ECE PhD Prospectus Defense: Shining Yang

ECE PhD Prospectus Defense: Shining Yang

Title: SmartNIC-Based System with Software-Hardware Co-Design for Machine Learning Applications

Presenter: Shining Yang

Advisor: Professor Martin Herbordt

Chair: Professor Tali Moreshet

Committee: Professor Martin Herbordt, Professor Richard Brower, Professor Tali Moreshet, Professor Richard West

Google Scholar Link: https://scholar.google.com/citations?user=cm-EF2EAAAAJ&hl=en

Abstract: Most AI training and a growing fraction of AI inference are performed on large-scale GPU-based distributed systems. As AI models continue their rapid evolution, with model size and architectural complexity growing at an unprecedented rate, inefficiencies in these systems are increasingly being exposed. Bottlenecks arise not only from insufficient hardware resources but also from dead time resulting from suboptimal component interactions. One such bottleneck addressed in this dissertation is limited GPU memory capacity. A common approach to alleviating this limitation is to use CPUs, which provide substantially larger memory capacity, as offload engines. While this strategy reduces GPU memory pressure, it introduces new challenges: performance may become limited by constrained data-transfer bandwidth and the increasing complexity of coordinating computation across heterogeneous devices.
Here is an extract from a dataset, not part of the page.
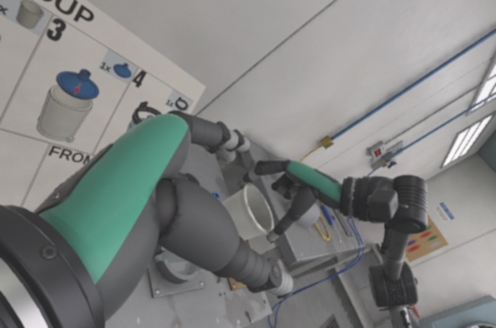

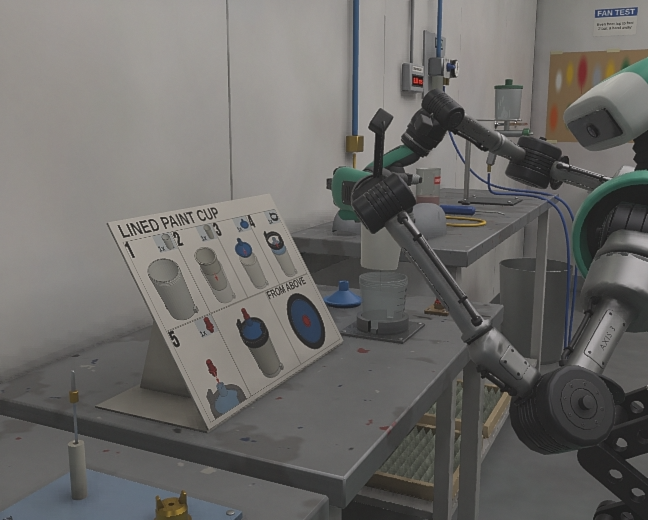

Our thesis is that system-level inefficiencies in large-scale distributed AI systems can be significantly reduced by integrating SmartNICs as active orchestration components that coordinate communication, data movement, and synchronization across heterogeneous devices. A SmartNIC is a programmable network interface device that integrates on-board processing capability with high-speed networking. By providing programmable packet processing and direct access to host and device memory, SmartNICs create new opportunities to restructure communication paths and execution pipelines. But rather than treating SmartNICs as isolated accelerators, we view them as part of a broader system co-design space that includes in-network computation, communication coordination, and multi-device cooperation.

This dissertation investigates SmartNIC-based mechanisms that offload communication and controlling tasks from host CPUs and GPUs to SmartNICs. These mechanisms aim to reduce GPU-side overhead, improve data-movement and control efficiency, and increase communication–computation overlap in distributed AI systems. The potential impact of this architecture is a reduction in the hardware scale required to support large AI model workloads, enabling researchers and smaller organizations without access to massive GPU clusters to run such workloads.

Preliminary work for this thesis investigates how SmartNIC-GPU-CPU (SGC) system designs can improve the efficiency of distributed training for both dense and sparse AI models. Results show that the proposed SGC system achieves up to 1.6x throughput improvement for dense model training. For MoE models (sparse model), it achieves up to 1.4x latency reduction and 1.6x throughput improvement.